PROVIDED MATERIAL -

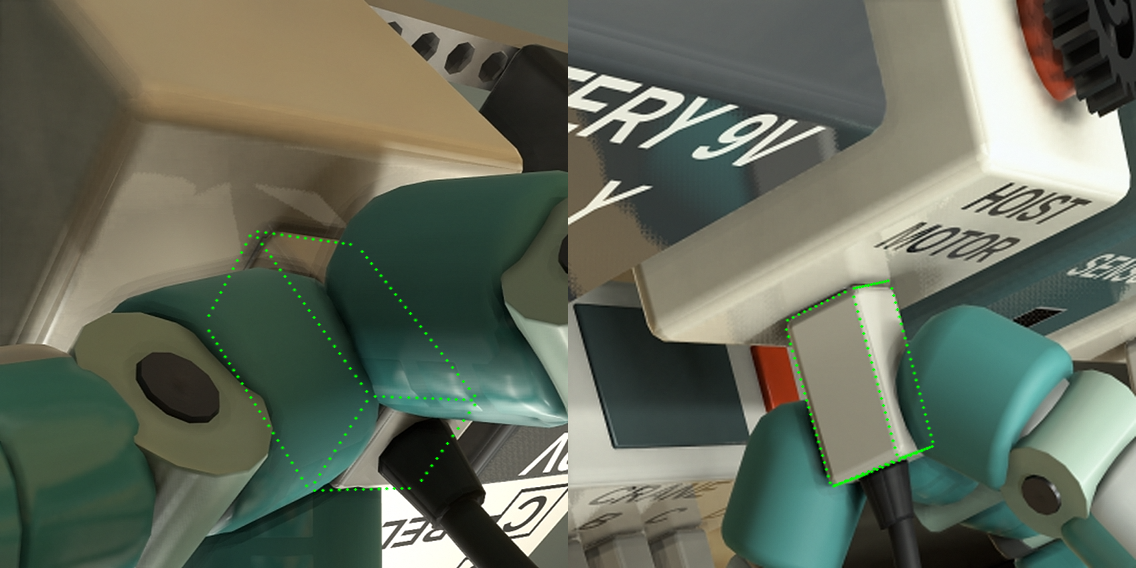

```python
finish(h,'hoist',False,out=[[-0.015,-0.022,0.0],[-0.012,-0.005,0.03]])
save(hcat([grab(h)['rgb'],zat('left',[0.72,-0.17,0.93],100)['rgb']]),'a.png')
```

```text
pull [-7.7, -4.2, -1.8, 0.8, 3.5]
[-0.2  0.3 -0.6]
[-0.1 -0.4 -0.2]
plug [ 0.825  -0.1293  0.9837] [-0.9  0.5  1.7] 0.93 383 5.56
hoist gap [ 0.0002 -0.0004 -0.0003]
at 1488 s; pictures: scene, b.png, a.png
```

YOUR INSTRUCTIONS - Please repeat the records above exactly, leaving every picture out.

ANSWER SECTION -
```python
finish(h,'hoist',False,out=[[-0.015,-0.022,0.0],[-0.012,-0.005,0.03]])
save(hcat([grab(h)['rgb'],zat('left',[0.72,-0.17,0.93],100)['rgb']]),'a.png')
```

```text
pull [-7.7, -4.2, -1.8, 0.8, 3.5]
[-0.2  0.3 -0.6]
[-0.1 -0.4 -0.2]
plug [ 0.825  -0.1293  0.9837] [-0.9  0.5  1.7] 0.93 383 5.56
hoist gap [ 0.0002 -0.0004 -0.0003]
at 1488 s; pictures: scene, b.png, a.png
```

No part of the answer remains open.